The concept is simple, but implementation is what is most difficult due to the emotional components we know as fear and greed. Over the course of her brilliant career Geraldine Weiss, the founder of IQ Trends, imparted many pearls of wisdom, one of which is, “Stocks are like streetcars, another one will come along soon.”

This is to say that once you understand how to identify quality and value you no longer need to fret about selling a long-held winner because you have the tools to pick the next winner. Trust the process.

Meanwhile, there are  several new additions to our roster of Select Blue Chips that are currently undervalued: BancorpSouth Bank (BXS); Farmers National Banc Corp. (FMNB); Getty Realty Corp. (GTY);  Northwest Natural Holding Company (NWN).

BancorpSouth Bank is a commercial bank headquartered in Tupelo, MS. The bank offers a range of financial services to individuals, local governments, and small-to-medium size businesses.

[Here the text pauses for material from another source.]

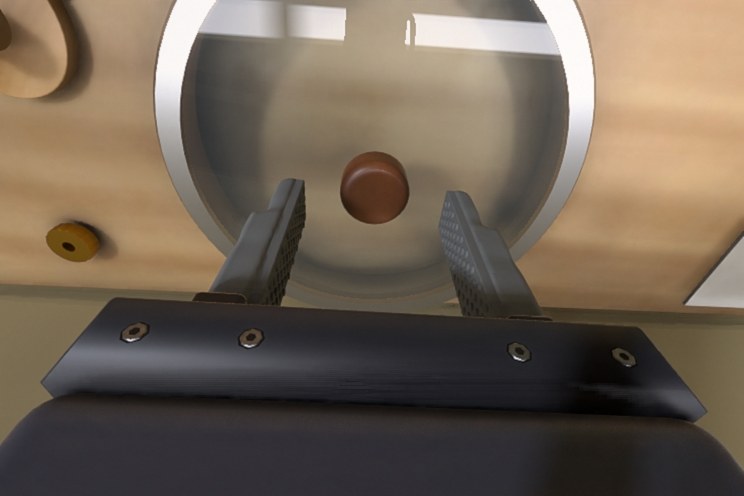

BXS continues to grow its footprint and has a long history of M&A being a key growth driver given relatively slow growth in its organic markets. For 2020, BXS reported record revenues with a 10.4% increase year over year. The company has paid uninterrupted dividends since 1945.

Farmers National Banc is a financial holding company that operates in the banking, trust, retirement consulting, insurance, and financial management industries.

It operates through 40 locations in northeastern region of Ohio and one location in southwestern Pennsylvania. The company was founded in 1887, is headquartered in Canfield, Ohio, and has paid uninterrupted dividends since 1990.

Getty Realty  is the leading publicly traded real estate investment trust in the United States specializing in the ownership, leasing, and financing of convenience store, gasoline station, car wash and other automotive properties. Their 960 properties are located in 35 states.  Dividends have been paid uninterrupted since 1995.

Northwest Natural Gas was founded in 1859, incorporated in 1910, and has two core businesses: the utility segment and the gas storage segment. NWN has paid uninterrupted dividends since 1952.